No soy el primero ni el último que se para a pensar en los sentimientos encontrados que genera la conferencia de LASA. De hecho, en Bogotá y a propósito de la conferencia, Luis Guillermo Vélez Cabrera y Alejandro Lloreda escribieron una elocuente crítica sobre el festival. La nota lleva como título “Notas sobre un festival woke.” La nota apunta como a partir de las diferentes divergencias que ha tomado “la izquierda” mundial, sobre todo en Norteamérica, muchos temas canónicos de los estudios latinoamericanos, y otras áreas, han sido desplazados por una agenda “woke.” La palabra, que en inglés hace referencia al estar despierto, pero también a una serie de luchas y reivindicaciones sociales popularizadas por redes sociales a partir del #metoo, y otros movimientos sociales, carga una connotación ambivalente. Mientras que para algunos lo woke refiere a un intento por reivindicar a grupos marginalizados a través de prácticas simbólicas y sociales, como la inclusión de grupos minoritarios en el reparto de películas y programas de entretenimiento. Para otros, lo woke refiere a la atomización social y al dominio de las políticas de identidad acérrimo y más reaccionario. Es decir, como bien ilustran Vélez Cabrera y Lloreda, lo woke se compone del exacerbado comentario de temas foucaultianos; de la aglomeración sin sentido de interseccionalidades o subalternidades; de la victimización ante todas las cosas de cualquier grupo de riesgo; y de la idealización de los grupos marginados (indígenas, colectivos LGBTQ+). 

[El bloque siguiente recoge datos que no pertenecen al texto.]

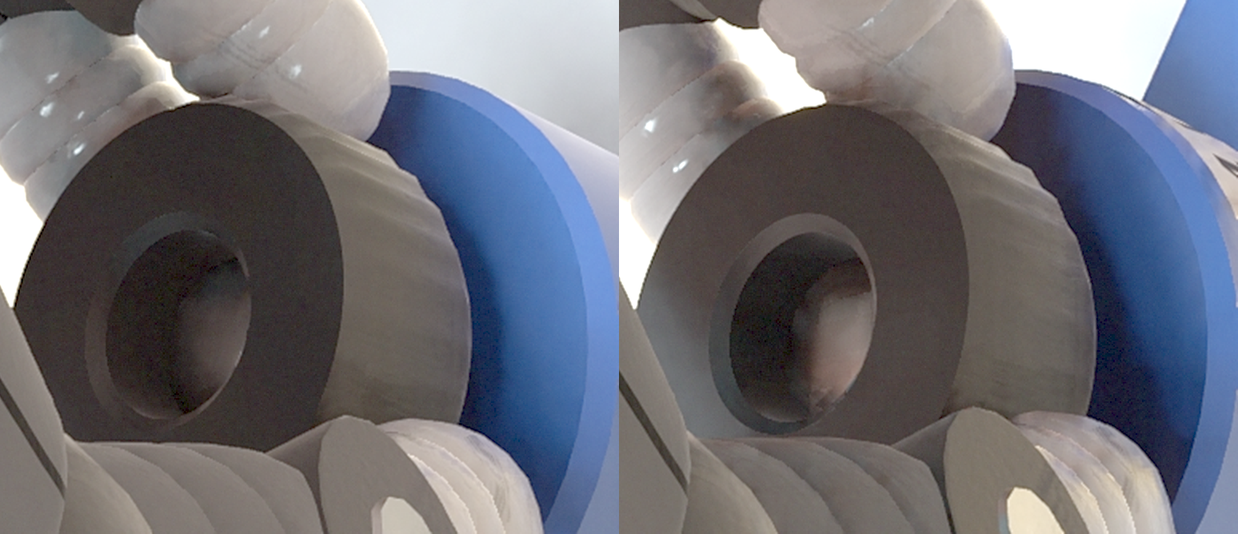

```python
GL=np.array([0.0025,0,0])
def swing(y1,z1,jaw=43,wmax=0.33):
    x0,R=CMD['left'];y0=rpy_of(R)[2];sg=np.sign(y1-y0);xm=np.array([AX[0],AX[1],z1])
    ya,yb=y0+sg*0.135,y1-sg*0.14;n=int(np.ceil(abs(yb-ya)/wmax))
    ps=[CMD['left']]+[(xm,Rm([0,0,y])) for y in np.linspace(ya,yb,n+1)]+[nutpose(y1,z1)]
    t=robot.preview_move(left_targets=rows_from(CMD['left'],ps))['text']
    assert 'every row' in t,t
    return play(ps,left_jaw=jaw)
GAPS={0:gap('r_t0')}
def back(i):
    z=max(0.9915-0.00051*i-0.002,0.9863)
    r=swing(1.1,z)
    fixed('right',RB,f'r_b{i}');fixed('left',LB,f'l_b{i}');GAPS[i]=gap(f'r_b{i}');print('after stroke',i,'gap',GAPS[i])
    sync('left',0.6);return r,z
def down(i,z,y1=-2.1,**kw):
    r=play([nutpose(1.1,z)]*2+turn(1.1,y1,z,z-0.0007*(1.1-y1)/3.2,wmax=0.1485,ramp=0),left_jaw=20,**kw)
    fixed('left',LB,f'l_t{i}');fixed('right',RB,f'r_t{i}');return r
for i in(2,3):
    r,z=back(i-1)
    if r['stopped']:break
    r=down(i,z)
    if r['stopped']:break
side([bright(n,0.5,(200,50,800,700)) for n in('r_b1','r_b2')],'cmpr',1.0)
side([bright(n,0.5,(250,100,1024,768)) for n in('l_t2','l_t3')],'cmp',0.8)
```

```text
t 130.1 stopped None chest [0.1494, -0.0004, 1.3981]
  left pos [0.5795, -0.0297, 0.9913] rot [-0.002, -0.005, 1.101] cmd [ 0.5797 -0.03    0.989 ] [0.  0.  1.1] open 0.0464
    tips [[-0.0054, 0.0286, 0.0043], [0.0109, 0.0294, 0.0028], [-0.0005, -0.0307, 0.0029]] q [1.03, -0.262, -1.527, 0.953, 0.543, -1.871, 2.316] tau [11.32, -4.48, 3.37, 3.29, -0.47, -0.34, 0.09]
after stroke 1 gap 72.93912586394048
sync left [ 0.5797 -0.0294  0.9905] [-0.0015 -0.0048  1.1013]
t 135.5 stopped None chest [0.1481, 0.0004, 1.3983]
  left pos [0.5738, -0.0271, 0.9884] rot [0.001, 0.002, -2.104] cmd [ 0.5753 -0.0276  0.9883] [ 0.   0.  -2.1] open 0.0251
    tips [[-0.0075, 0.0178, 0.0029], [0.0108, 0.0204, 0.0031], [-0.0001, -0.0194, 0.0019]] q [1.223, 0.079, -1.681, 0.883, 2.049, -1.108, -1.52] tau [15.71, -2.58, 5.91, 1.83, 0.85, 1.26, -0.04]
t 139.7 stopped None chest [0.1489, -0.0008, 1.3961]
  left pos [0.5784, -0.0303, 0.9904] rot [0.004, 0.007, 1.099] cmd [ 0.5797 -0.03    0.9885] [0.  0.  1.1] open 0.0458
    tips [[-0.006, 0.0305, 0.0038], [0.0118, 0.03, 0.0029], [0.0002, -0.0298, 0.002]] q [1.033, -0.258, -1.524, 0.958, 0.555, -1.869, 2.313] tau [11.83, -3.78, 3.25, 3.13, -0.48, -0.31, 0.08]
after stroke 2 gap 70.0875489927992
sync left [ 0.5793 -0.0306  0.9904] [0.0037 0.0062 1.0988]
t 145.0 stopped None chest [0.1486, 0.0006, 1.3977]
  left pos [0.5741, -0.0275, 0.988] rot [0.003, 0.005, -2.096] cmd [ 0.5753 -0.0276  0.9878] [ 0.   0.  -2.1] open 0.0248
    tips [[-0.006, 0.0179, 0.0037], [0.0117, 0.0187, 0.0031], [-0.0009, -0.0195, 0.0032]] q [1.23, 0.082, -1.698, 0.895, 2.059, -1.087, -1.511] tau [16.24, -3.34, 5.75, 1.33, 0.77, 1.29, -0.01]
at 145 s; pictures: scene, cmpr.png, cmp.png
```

Quizá lo peor de lo woke, como lúcidamente comentaba mi anfitrión en Bogotá, un profesor jubilado de la Universidad de los Andes, es que, por afán de querer resolver problemas importantes, los movimientos woke terminan generando y atomizando los problemas, creando así falsos problemas que se multiplican y diversifican por todas partes. Vélez Cabrera y Lloreda, añaden que: “El woke, en vez de integrar a la sociedad defendiendo los valores humanos universales, la segmentó en pedazos de salami identitarios que se engullen fácilmente.” Al final, lo más triste de los movimientos woke es que no son reivindicativos ni contestatarios ante las injusticias, sino que son afirmativos y acordes con las propias injusticias y formas de explotación que denuncian. Quizá el ejemplo más claro de este callejón sin salida es la utilización del lenguaje inclusivo. Mientras que los cambios en una lengua siempre han estado en manos de las multitudes, el carácter prescriptivo de grupos a favor del lenguaje inclusivo, que consiste en la utilización de formas “neutras” en el español a partir de la modificación de las palabras (i.e. une, por uno, niñe, por niño), promueven la idea de que las palabras son las cosas. Esto es, si una lengua es siempre excluyente (pues quien no habla una lengua está fuera de ese horizonte de sentido), en el afán de volver a los signos referentes fieles de aquello que designan, el lenguaje inclusivo termina por ser doblemente excluyente. Une niñe puede estar feliz en su casa de coto privado y educación progresiva, mientras miles de niños nunca verán una escuela y nunca sabrán siquiera que algunos de ellos pudieron haber sido niñes.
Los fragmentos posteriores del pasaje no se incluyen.